Gov. Jared Polis, Colorado’s first openly gay governor, signed the bill into law in May. The law allows transgender and nonbinary residents of Colorado to change their name on their birth certificate to reflect their new gender identity. They can also revise their gender to “M,” “F,” or, my personal favorite, “X.”

The bill is named Jude’s Law, after a transgender student who started testifying at the Capitol in support of the proposal at just 9-years-old. Colorado Democrats have tried to pass a bill like this for several years now. However, they should consider the cautionary tale of James Shupe.

Shupe was the first “legally nonbinary person” in the United States. Shupe transitioned from male to female, then to nonbinary. In 2016, an Oregon court ruled Shupe could change his gender to nonbinary. However, that landmark was short-lived.

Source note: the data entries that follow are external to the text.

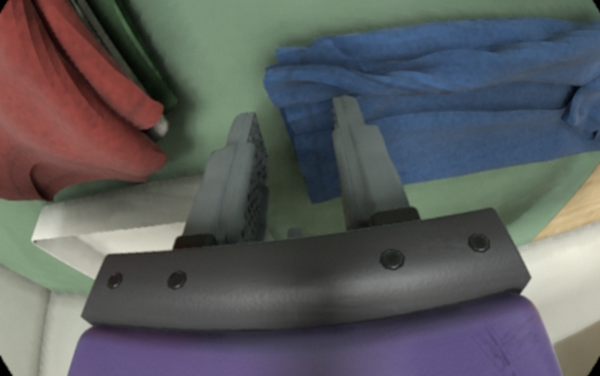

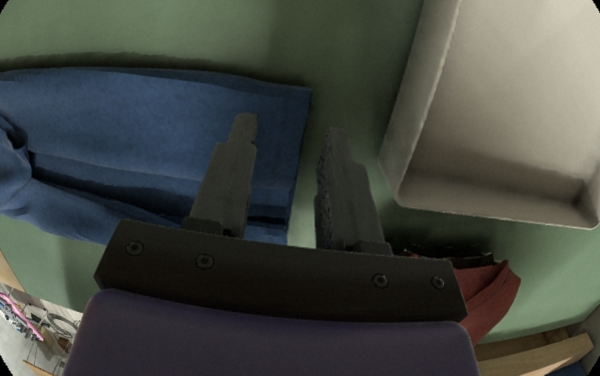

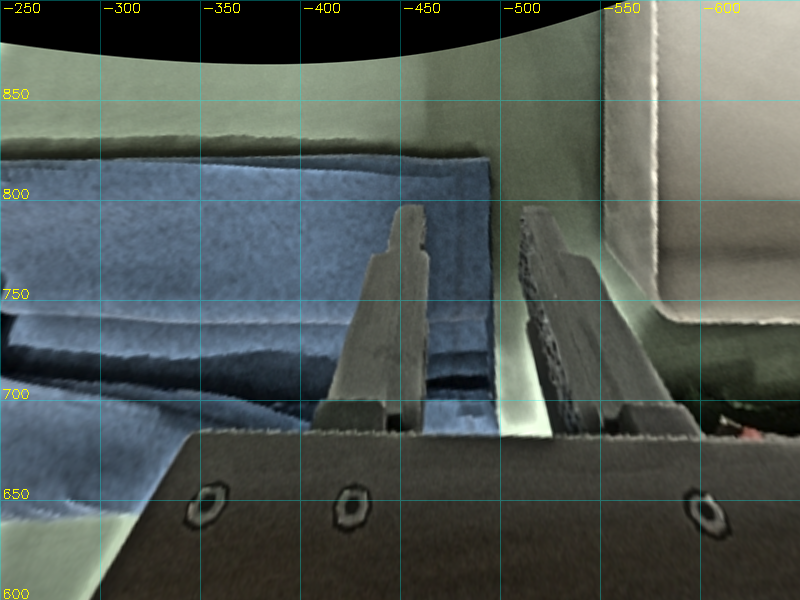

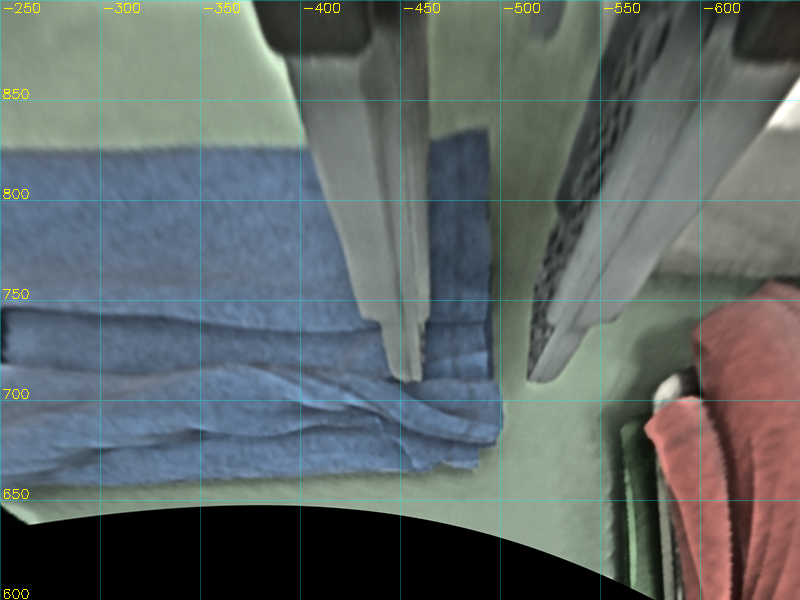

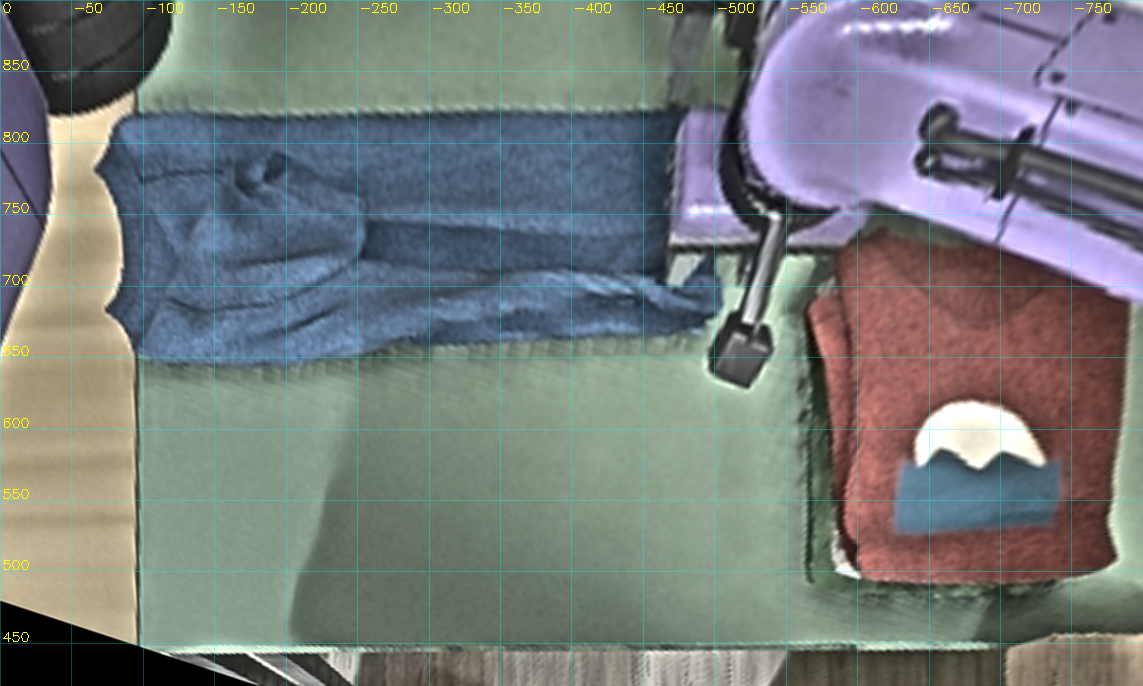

Through therapy, Shupe realized his desire to transition was due to significant trauma. He now not only lives as a male, matching his birth sex, but he just successfully petitioned the court to allow him to change his legal sex back to “male.” Shupe called his desire to be recognized as nonbinary a “psychologically harmful legal fiction.”

I reached out to Shupe for comment on Colorado’s new birth certificate law. He said:

Judges, lawyers, government officials, and politicians need to understand that while the word ‘identity’ is being used to advance what’s being framed as an LGBT issue, in reality, it’s solely related to transgenderism and disorders of sexual development. The glaring problem is the delusional person getting this designation believes this is their biological sex.

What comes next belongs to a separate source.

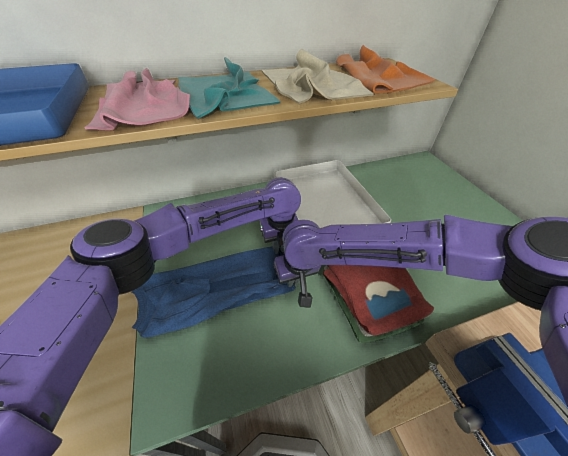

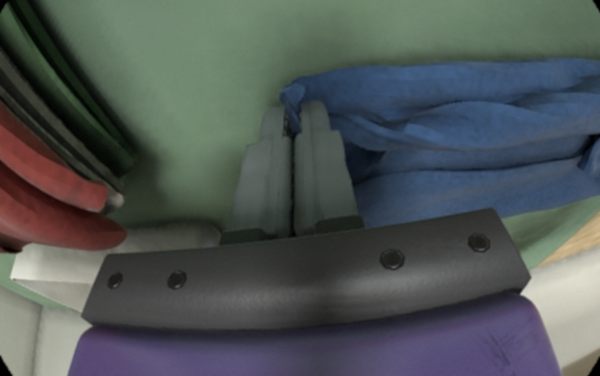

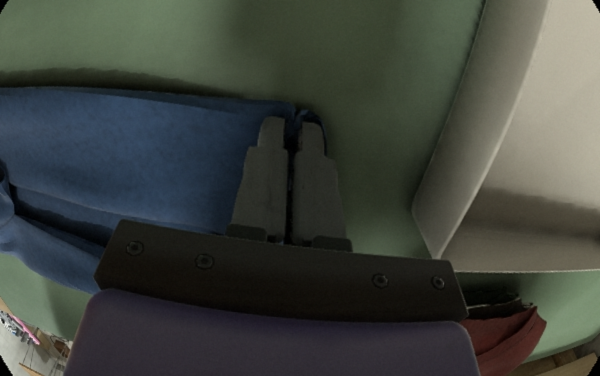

Laws like this that favor people who desire to change their gender identity, without being forced to follow any medical processes or procedures, are harmful in many ways. Not only do they hijack language to mean whatever they want it to mean, but the concept of transgenderism and changeable gender identity nearly eradicates the notion of biological women altogether. If biological males who want to identify as women are women, what makes a woman or girl female, exactly? The manifest unfairness of this thinking is especially obvious in sports, where transgender women, biological males, are now regularly besting biological women.

Advocates of the Colorado birth certificate law went to great lengths to demonstrate that the law had bipartisan support and that members of the LGBT community are behind it. Yet Shupe pushed back on this and instead argued that legal recognition for changing genders actually undercuts homosexuality. He said, “There’s not a single part of transgenderism that couldn’t be done or performed under the gay umbrella, instead of the legal fiction of another sex.”

There’s another problem with the law, besides the fact that it defies objective biological reality.

The transgender birth certificate measure is called “Jude’s Law,” named after a transgender teenager who had been lobbying for it since age nine. Jude told the Colorado Sun the bill’s passage was “surreal” and “amazing.” The state should not be passing laws that primarily affect teenagers or adults due to the arguments of a child. To be fair, laws are named after children all the time, but they are often spearheaded by the child’s parents in favor of a safety-related cause such as Megan’s Law.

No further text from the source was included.